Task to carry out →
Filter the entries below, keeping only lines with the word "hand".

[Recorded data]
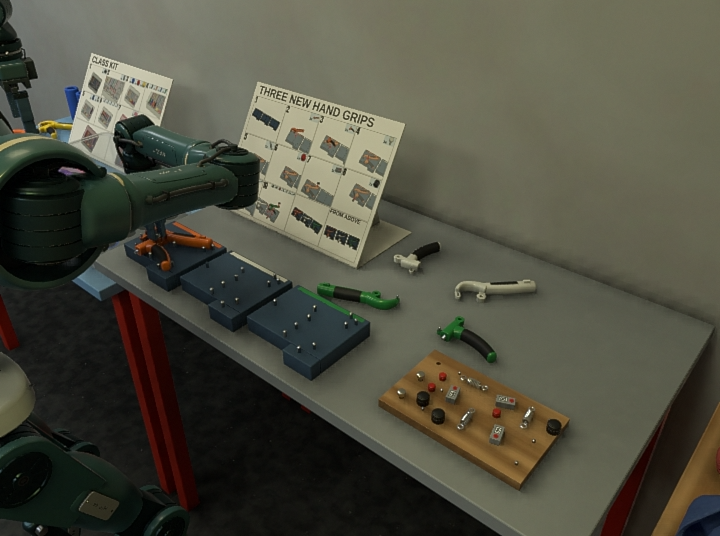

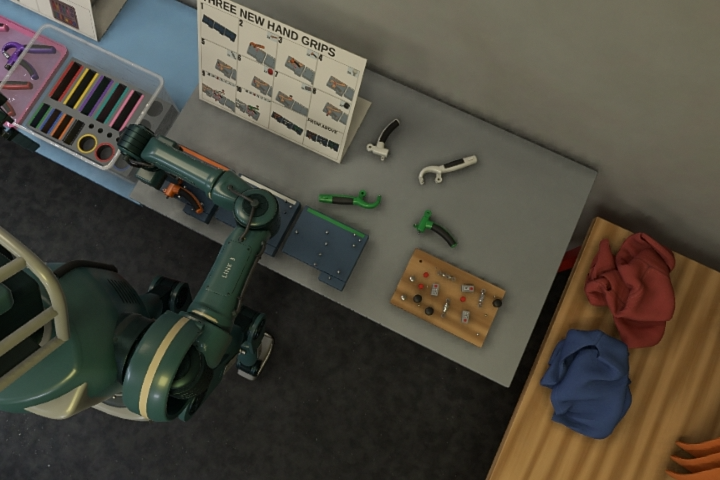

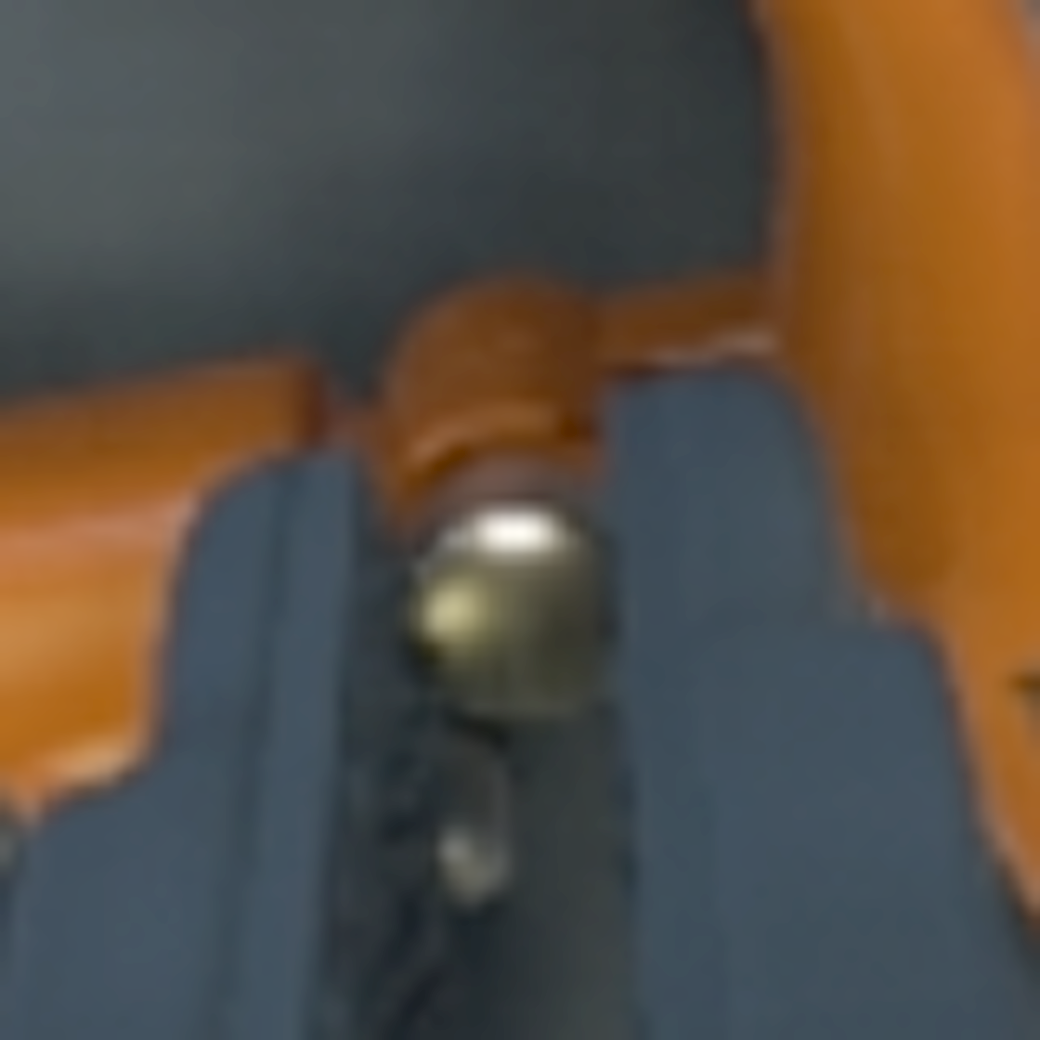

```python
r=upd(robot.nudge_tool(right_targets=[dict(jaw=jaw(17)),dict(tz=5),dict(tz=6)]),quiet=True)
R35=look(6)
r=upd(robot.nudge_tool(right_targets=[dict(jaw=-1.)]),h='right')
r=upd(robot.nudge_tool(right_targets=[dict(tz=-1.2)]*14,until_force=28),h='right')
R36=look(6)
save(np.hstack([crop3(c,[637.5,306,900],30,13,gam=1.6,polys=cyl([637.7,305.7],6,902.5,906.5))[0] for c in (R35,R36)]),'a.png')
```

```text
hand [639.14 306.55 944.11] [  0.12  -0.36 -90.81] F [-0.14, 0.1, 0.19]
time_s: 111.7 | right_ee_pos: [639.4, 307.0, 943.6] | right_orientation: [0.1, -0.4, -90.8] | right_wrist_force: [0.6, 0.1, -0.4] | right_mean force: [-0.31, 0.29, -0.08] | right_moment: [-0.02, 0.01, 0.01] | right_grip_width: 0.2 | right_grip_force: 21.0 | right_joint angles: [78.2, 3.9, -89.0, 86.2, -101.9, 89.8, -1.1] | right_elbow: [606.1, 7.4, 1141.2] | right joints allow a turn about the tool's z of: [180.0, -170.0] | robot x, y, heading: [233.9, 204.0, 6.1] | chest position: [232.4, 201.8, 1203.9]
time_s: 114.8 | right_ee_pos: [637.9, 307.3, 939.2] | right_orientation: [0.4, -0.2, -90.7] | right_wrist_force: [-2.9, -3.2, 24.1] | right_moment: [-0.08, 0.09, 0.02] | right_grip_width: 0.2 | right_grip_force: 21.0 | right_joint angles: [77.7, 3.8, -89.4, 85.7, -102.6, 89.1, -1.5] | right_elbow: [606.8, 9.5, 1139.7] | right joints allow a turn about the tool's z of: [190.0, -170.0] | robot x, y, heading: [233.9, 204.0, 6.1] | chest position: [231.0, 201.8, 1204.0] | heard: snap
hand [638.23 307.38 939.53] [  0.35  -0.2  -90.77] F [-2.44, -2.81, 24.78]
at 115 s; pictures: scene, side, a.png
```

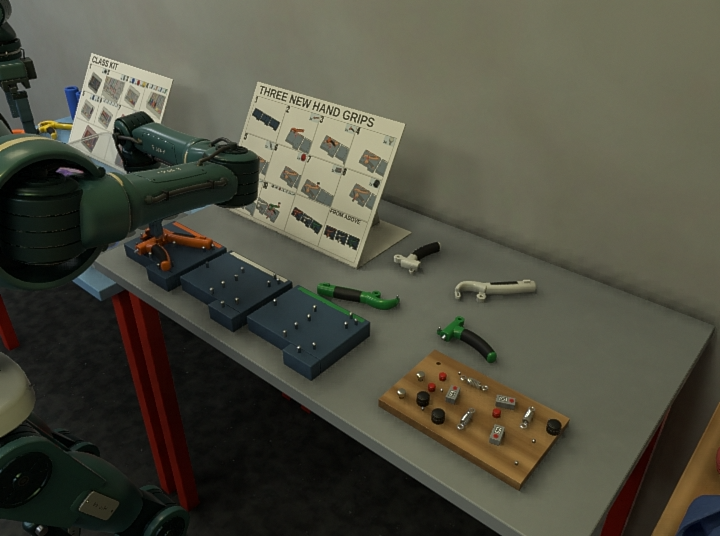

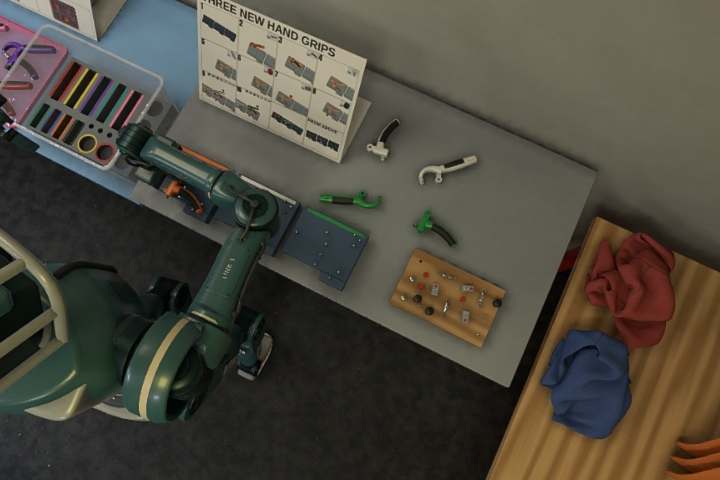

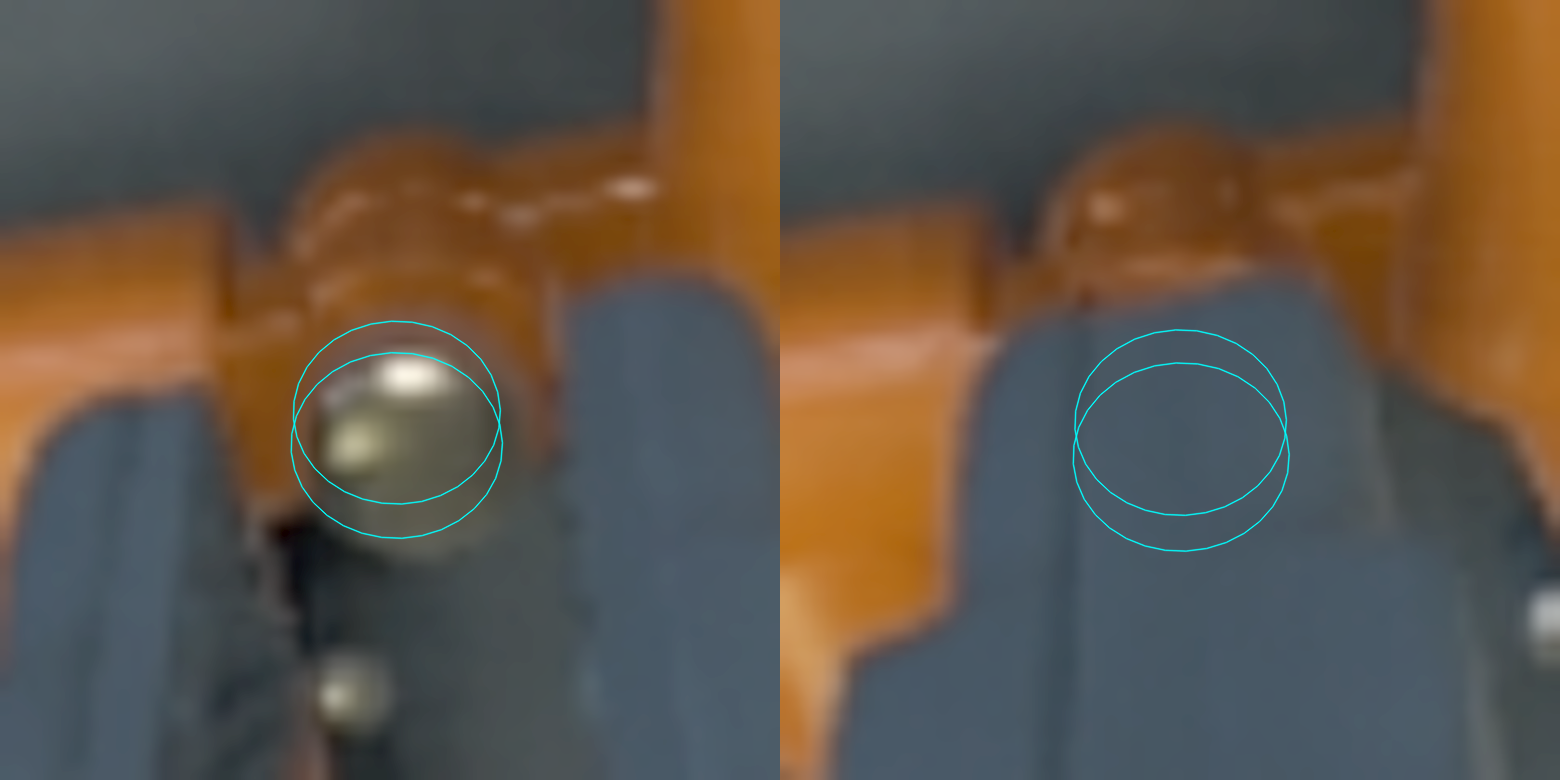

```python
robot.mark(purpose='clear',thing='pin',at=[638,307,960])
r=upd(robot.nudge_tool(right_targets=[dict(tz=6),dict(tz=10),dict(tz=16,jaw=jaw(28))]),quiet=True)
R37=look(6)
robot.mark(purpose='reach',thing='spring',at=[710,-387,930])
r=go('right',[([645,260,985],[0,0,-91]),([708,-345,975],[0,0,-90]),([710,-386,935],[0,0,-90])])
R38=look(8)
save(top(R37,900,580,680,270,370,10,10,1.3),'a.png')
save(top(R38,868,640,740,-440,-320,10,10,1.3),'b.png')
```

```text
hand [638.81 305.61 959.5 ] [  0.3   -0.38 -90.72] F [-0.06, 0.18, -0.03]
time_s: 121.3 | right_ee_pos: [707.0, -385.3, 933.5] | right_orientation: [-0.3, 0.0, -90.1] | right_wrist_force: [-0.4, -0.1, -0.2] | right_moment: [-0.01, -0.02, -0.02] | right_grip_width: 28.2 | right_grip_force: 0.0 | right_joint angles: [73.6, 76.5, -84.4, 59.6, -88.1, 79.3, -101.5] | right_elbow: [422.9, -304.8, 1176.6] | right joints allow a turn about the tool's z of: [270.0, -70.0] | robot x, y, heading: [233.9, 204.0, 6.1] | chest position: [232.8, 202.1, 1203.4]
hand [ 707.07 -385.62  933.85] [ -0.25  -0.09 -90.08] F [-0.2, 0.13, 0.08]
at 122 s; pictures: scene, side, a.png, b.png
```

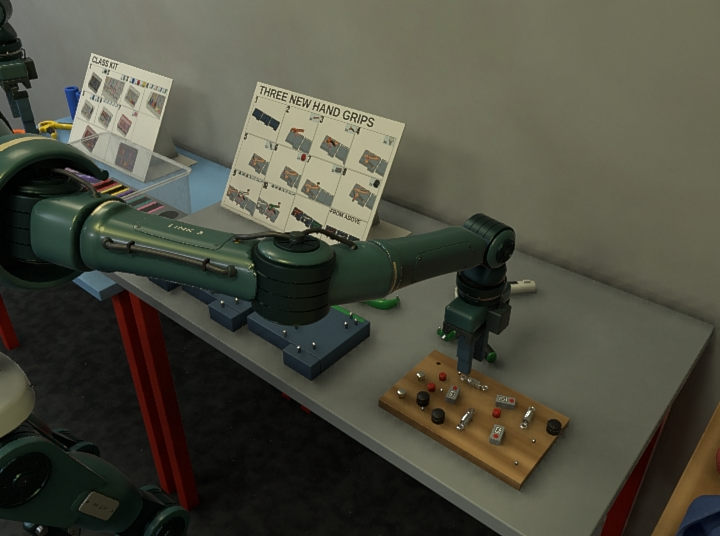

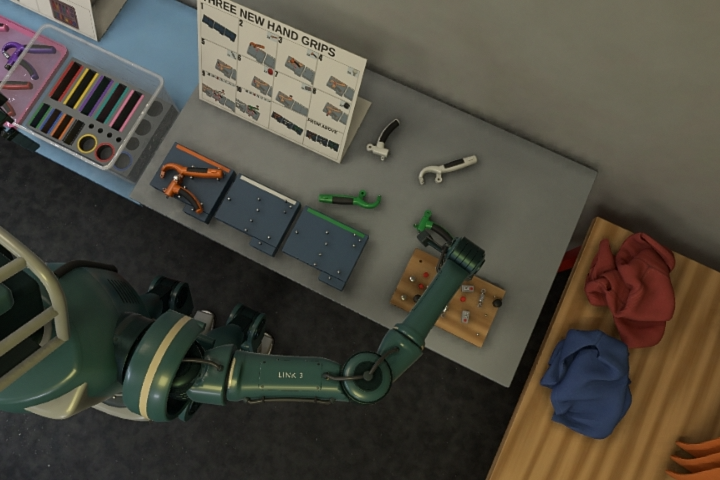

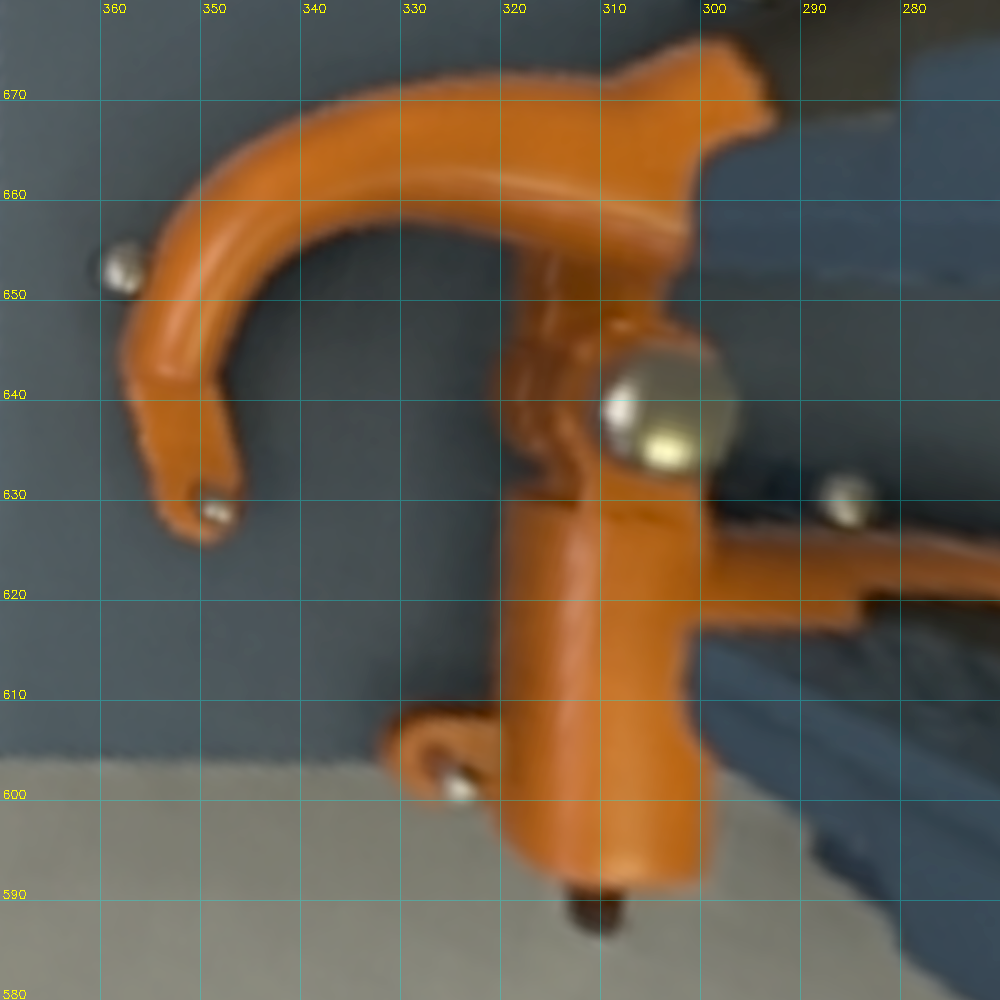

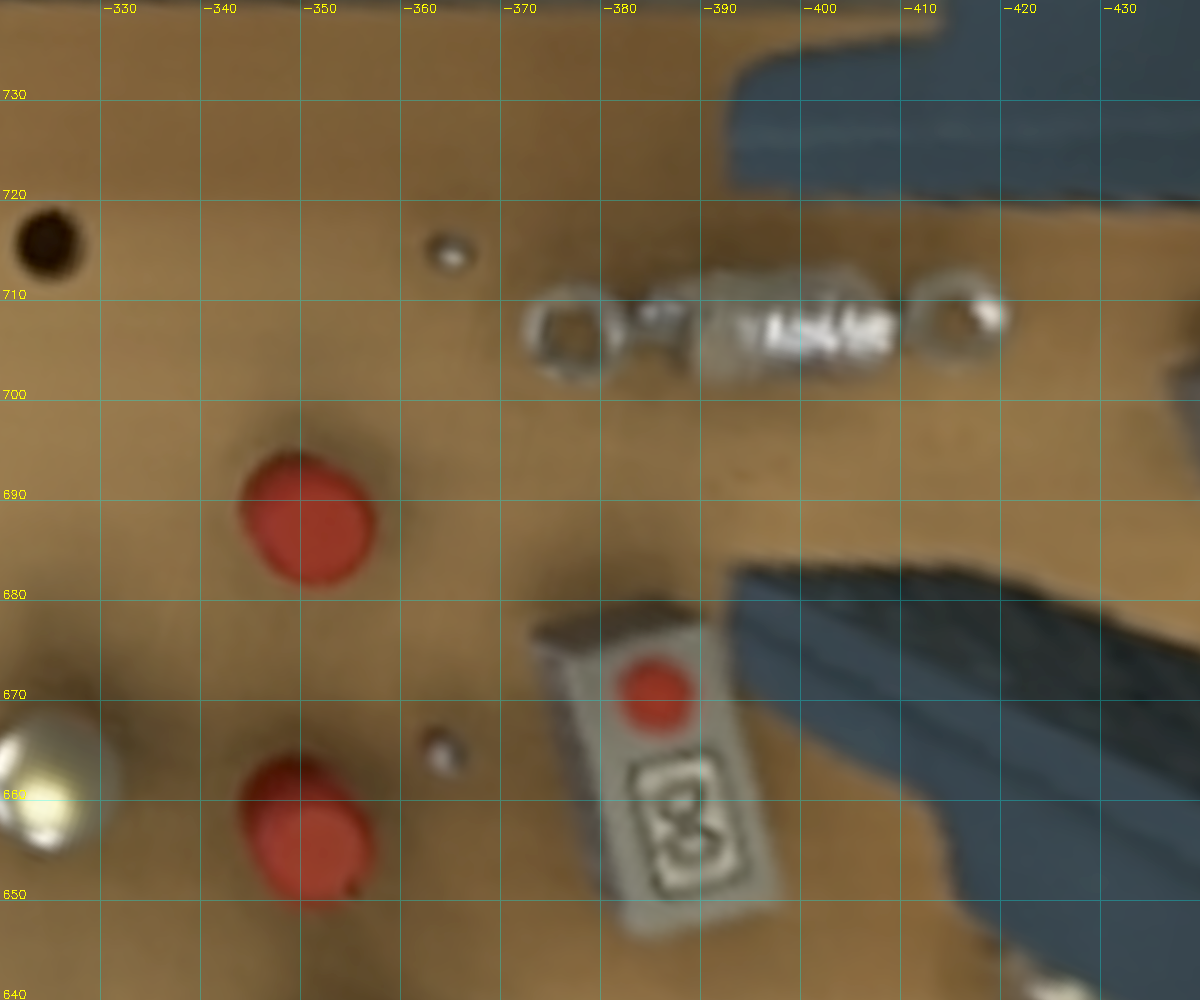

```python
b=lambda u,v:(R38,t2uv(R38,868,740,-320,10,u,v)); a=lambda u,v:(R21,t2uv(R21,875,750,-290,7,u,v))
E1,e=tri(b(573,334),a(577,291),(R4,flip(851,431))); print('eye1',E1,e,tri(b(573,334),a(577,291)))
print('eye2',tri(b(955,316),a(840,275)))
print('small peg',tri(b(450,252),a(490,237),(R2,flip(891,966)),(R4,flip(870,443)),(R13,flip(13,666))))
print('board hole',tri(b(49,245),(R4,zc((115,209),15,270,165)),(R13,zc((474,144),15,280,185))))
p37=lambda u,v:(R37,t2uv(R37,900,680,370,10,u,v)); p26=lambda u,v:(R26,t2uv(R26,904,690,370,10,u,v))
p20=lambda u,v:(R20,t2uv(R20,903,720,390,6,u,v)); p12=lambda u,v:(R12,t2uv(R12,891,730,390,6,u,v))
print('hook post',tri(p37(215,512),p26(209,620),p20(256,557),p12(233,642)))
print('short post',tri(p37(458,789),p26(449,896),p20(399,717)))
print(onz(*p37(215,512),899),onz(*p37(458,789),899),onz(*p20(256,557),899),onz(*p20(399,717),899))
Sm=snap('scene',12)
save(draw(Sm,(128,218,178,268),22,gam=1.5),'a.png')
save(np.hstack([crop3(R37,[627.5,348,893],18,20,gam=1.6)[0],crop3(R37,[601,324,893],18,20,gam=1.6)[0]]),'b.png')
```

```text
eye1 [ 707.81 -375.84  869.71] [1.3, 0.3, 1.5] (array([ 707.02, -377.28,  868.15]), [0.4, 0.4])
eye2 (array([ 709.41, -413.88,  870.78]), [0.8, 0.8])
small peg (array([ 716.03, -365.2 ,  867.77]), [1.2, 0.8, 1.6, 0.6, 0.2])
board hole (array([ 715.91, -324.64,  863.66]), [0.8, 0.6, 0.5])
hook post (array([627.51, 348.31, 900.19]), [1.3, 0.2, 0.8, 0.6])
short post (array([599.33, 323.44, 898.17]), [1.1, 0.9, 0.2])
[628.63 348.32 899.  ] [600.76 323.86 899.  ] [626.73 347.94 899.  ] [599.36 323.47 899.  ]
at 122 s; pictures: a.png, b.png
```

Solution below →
hand [639.14 306.55 944.11] [  0.12  -0.36 -90.81] F [-0.14, 0.1, 0.19]
hand [638.23 307.38 939.53] [  0.35  -0.2  -90.77] F [-2.44, -2.81, 24.78]
hand [638.81 305.61 959.5 ] [  0.3   -0.38 -90.72] F [-0.06, 0.18, -0.03]
hand [ 707.07 -385.62  933.85] [ -0.25  -0.09 -90.08] F [-0.2, 0.13, 0.08]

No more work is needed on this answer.